Nathan Edwin Brill
Nathan Edwin Brill (January 3, 1860[1]– December 13, 1925) was an American physician who, while at Mount Sinai Hospital in New York City, discovered Brill-Zinsser disease (or, often, simply Brill's disease), a type of recurrent typhus.[2]
Biography
Brill was born in New York City and earned his medical degree at New York University College in 1880. He completed his internship at the Bellevue Hospital in 1881.

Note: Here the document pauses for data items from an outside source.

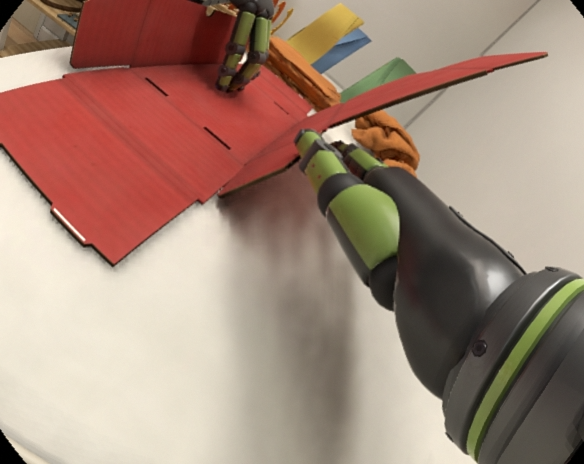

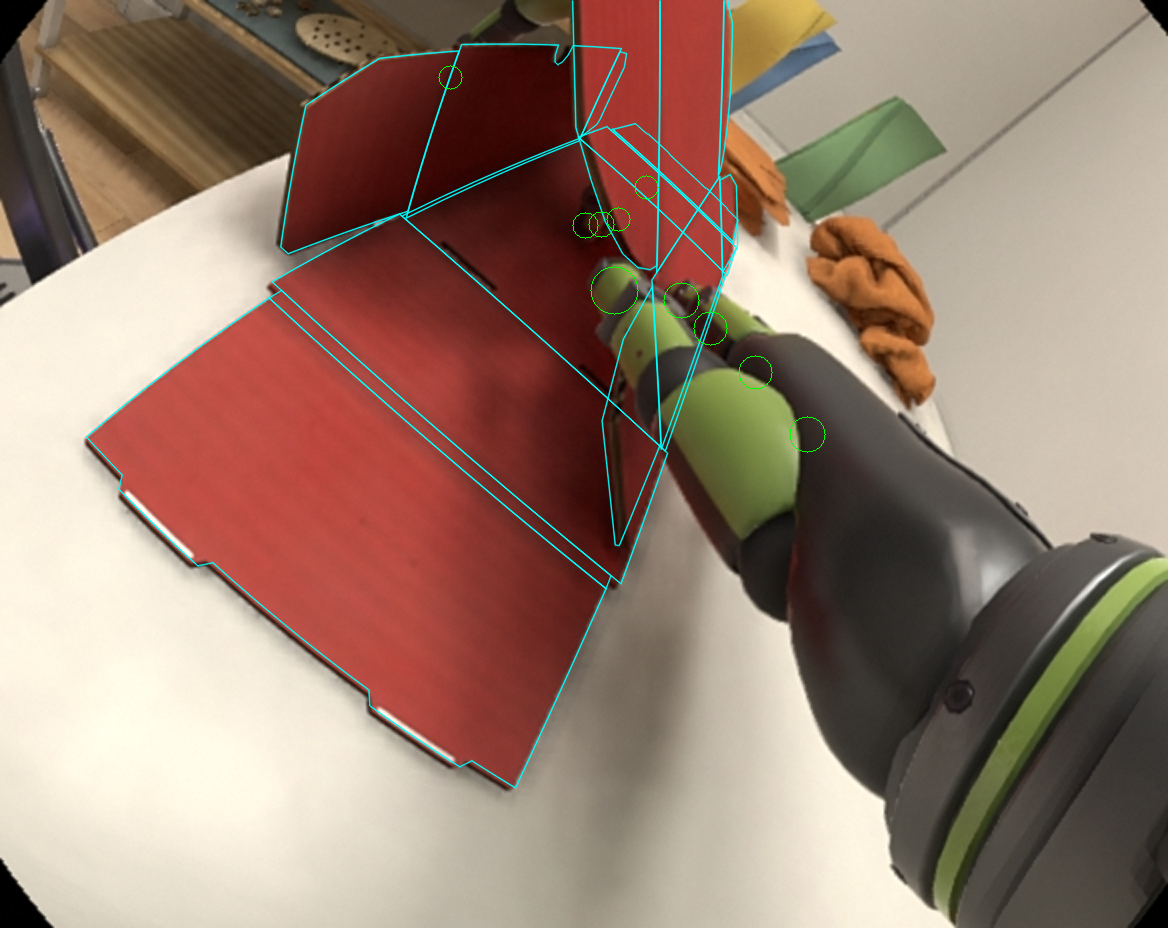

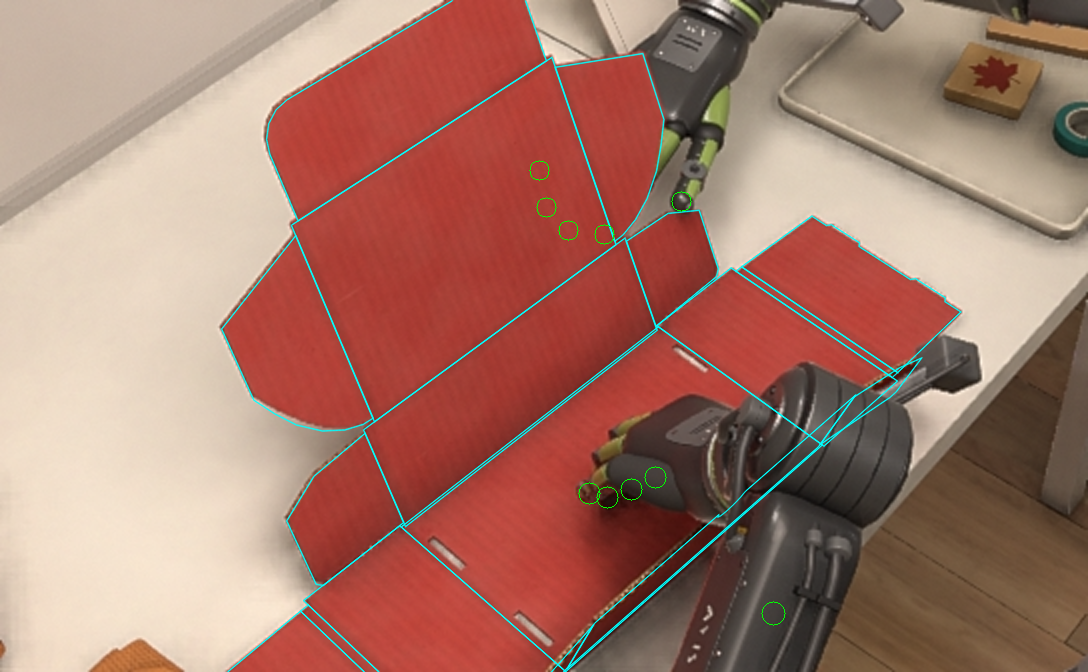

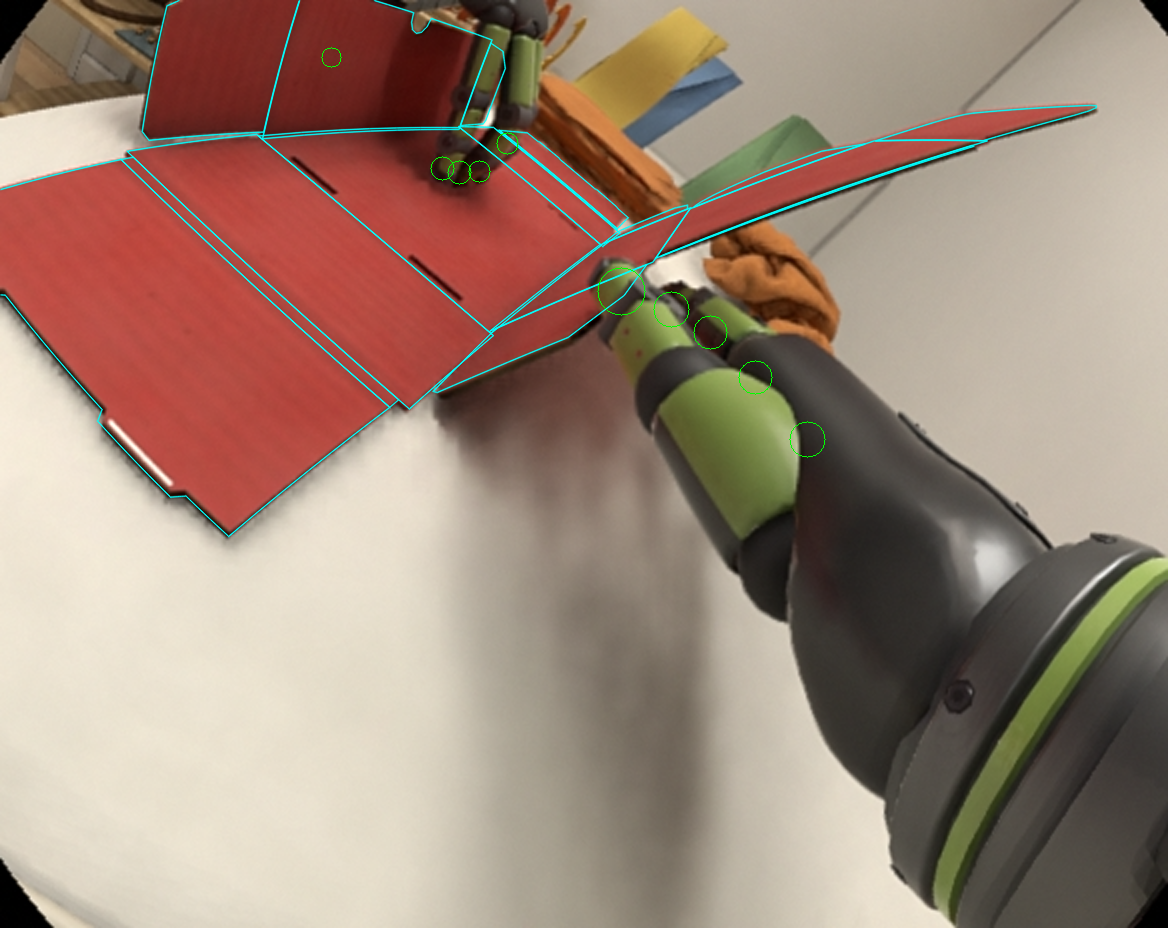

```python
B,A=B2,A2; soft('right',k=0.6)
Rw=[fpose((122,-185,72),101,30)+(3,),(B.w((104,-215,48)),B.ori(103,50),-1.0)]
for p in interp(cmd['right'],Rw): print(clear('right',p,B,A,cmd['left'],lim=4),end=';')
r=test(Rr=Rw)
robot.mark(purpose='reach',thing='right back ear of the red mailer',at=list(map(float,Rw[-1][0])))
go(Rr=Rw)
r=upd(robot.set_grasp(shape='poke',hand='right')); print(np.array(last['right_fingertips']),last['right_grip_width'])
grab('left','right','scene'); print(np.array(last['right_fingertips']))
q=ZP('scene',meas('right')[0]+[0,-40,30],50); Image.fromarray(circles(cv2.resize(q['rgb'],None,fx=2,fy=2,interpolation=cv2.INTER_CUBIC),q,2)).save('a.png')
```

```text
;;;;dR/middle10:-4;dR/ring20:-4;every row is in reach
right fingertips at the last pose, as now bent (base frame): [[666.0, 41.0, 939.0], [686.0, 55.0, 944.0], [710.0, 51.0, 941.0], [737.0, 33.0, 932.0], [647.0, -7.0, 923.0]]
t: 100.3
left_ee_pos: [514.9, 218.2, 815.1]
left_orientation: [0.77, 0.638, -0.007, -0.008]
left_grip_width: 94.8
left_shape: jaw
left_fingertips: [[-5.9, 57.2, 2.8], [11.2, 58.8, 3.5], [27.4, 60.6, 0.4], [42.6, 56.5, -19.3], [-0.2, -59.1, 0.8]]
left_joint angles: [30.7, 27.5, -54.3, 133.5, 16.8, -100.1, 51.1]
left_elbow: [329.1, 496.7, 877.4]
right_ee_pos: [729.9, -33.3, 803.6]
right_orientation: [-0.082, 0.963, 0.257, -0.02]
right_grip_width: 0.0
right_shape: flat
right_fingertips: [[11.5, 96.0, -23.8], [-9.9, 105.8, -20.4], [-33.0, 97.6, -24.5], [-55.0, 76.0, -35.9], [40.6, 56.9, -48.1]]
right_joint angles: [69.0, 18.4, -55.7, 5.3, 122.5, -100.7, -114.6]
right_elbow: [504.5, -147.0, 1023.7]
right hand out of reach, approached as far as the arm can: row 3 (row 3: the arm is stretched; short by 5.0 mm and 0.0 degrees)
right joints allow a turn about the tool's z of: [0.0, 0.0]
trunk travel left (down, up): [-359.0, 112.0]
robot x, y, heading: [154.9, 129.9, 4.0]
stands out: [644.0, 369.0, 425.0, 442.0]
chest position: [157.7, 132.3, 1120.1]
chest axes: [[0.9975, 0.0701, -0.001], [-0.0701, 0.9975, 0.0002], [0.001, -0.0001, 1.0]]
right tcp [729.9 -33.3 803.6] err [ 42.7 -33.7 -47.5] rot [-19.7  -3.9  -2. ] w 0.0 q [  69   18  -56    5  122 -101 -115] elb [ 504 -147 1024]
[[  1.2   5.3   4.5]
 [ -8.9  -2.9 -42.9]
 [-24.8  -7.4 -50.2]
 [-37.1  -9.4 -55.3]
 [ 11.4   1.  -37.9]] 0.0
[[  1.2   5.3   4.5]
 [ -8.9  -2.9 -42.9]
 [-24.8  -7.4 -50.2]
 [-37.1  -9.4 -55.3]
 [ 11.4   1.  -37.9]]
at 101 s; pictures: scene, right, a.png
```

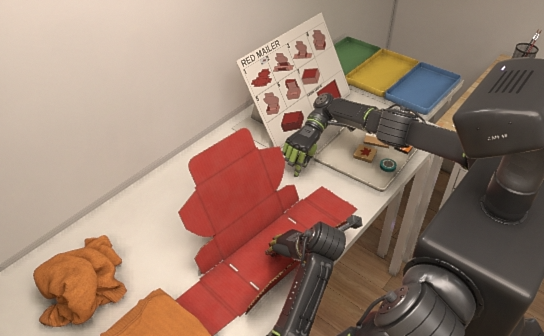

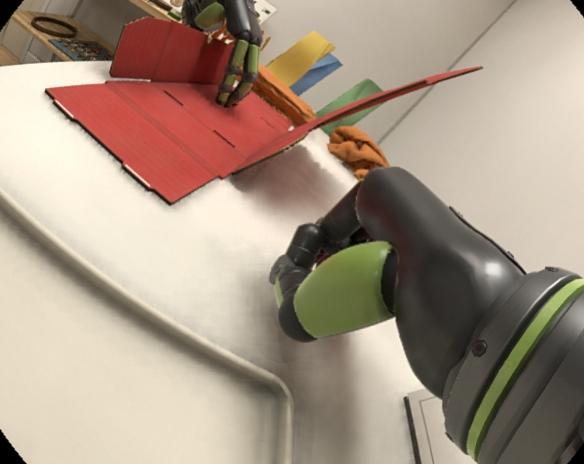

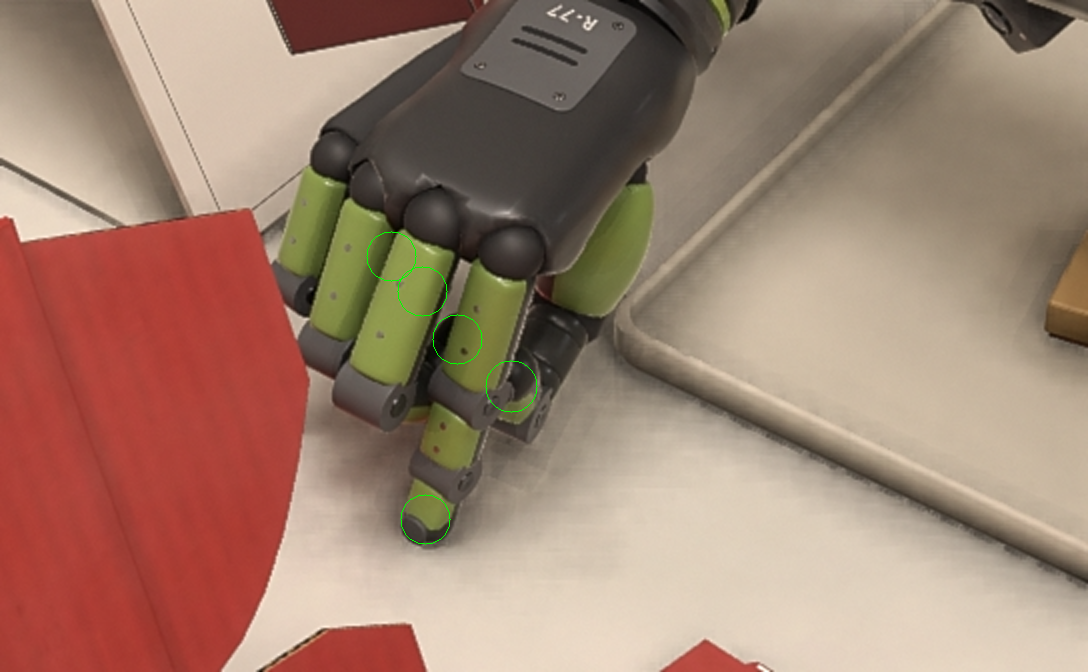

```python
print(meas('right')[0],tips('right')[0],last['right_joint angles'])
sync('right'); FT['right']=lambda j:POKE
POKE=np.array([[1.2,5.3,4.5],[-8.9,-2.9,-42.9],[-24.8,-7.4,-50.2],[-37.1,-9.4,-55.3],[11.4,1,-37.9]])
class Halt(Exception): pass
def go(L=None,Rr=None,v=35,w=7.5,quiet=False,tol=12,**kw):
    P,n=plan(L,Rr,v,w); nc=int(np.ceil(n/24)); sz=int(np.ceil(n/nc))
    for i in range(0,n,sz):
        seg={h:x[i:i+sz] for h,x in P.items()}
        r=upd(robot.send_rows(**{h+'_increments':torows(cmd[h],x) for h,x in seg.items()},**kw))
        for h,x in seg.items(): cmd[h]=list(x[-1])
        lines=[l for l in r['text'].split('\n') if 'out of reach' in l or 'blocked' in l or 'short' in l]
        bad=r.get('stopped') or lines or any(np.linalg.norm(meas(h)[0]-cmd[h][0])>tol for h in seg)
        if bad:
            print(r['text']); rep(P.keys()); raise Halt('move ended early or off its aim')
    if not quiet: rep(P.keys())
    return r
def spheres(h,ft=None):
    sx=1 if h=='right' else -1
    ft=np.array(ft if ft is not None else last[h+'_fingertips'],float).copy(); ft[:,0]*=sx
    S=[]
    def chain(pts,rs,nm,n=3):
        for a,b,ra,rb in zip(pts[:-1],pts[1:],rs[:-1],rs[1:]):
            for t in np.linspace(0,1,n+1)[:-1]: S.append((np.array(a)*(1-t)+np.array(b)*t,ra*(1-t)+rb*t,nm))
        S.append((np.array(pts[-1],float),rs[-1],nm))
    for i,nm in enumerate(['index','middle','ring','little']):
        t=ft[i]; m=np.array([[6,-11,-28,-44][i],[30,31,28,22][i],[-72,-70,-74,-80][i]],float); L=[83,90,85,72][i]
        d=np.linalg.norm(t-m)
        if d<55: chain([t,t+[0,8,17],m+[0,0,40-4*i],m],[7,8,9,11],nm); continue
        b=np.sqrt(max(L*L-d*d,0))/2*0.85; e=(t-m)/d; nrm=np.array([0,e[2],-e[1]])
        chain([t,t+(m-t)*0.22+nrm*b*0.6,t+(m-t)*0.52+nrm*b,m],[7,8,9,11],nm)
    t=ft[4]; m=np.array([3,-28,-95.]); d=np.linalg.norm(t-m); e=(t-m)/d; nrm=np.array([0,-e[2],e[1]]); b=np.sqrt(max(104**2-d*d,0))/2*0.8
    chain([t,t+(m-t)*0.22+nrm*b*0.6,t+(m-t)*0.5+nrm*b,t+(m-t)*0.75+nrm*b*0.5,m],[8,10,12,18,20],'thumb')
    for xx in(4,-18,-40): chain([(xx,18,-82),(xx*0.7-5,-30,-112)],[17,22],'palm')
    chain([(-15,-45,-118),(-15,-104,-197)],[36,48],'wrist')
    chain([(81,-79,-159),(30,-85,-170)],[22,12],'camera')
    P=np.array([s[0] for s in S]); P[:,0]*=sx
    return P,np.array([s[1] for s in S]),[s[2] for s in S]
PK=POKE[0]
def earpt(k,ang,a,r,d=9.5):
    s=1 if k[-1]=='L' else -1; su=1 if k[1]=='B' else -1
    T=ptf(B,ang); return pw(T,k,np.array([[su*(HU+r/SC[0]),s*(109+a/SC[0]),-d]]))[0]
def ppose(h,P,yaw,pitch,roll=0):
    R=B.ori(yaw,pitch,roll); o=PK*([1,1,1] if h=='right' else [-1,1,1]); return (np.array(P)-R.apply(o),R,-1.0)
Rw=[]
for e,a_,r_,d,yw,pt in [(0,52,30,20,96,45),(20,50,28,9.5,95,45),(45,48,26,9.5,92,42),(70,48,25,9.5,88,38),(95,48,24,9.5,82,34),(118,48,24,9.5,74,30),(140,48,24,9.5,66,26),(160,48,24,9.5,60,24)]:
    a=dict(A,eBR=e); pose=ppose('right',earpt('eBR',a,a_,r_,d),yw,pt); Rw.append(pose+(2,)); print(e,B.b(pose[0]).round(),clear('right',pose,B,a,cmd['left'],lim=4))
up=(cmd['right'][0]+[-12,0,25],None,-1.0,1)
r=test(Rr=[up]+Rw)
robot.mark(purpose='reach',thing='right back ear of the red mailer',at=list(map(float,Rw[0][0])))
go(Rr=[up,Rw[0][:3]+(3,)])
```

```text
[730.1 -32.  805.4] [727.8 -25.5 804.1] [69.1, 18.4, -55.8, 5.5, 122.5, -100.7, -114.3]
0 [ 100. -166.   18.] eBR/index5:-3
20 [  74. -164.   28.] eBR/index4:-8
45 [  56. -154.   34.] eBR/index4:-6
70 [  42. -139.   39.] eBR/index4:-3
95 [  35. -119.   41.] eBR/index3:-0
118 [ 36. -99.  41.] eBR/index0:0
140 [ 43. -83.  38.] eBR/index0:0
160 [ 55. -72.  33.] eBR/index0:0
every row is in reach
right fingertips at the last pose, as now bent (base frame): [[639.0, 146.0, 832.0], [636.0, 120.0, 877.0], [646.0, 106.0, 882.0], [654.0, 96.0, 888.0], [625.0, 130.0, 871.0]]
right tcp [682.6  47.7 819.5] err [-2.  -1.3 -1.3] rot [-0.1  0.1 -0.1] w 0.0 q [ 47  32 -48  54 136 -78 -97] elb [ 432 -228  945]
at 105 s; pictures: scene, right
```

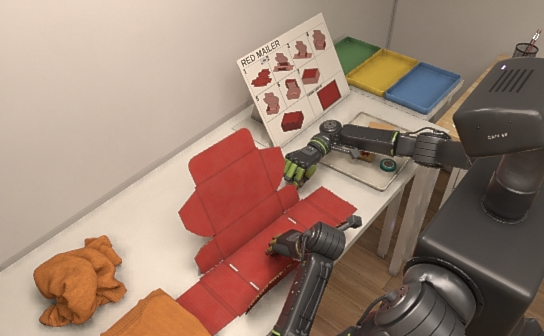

In 1882 he was appointed physician at the Mount Sinai Hospital, later becoming professor at the Columbia University College of Physicians and Surgeons.
Brill's medical accomplishments include:
- The discovery of Brill-Zinsser disease, the recurrent mild typhus in immigrants from Eastern Europe; Brill determined the disease to be a latent infection after earlier contact with lice or ticks;
- The coining (with Frederick S. Mandlebaum) of the term Gaucher's disease and Brill's recognition of it as a lipid storage disease;[3]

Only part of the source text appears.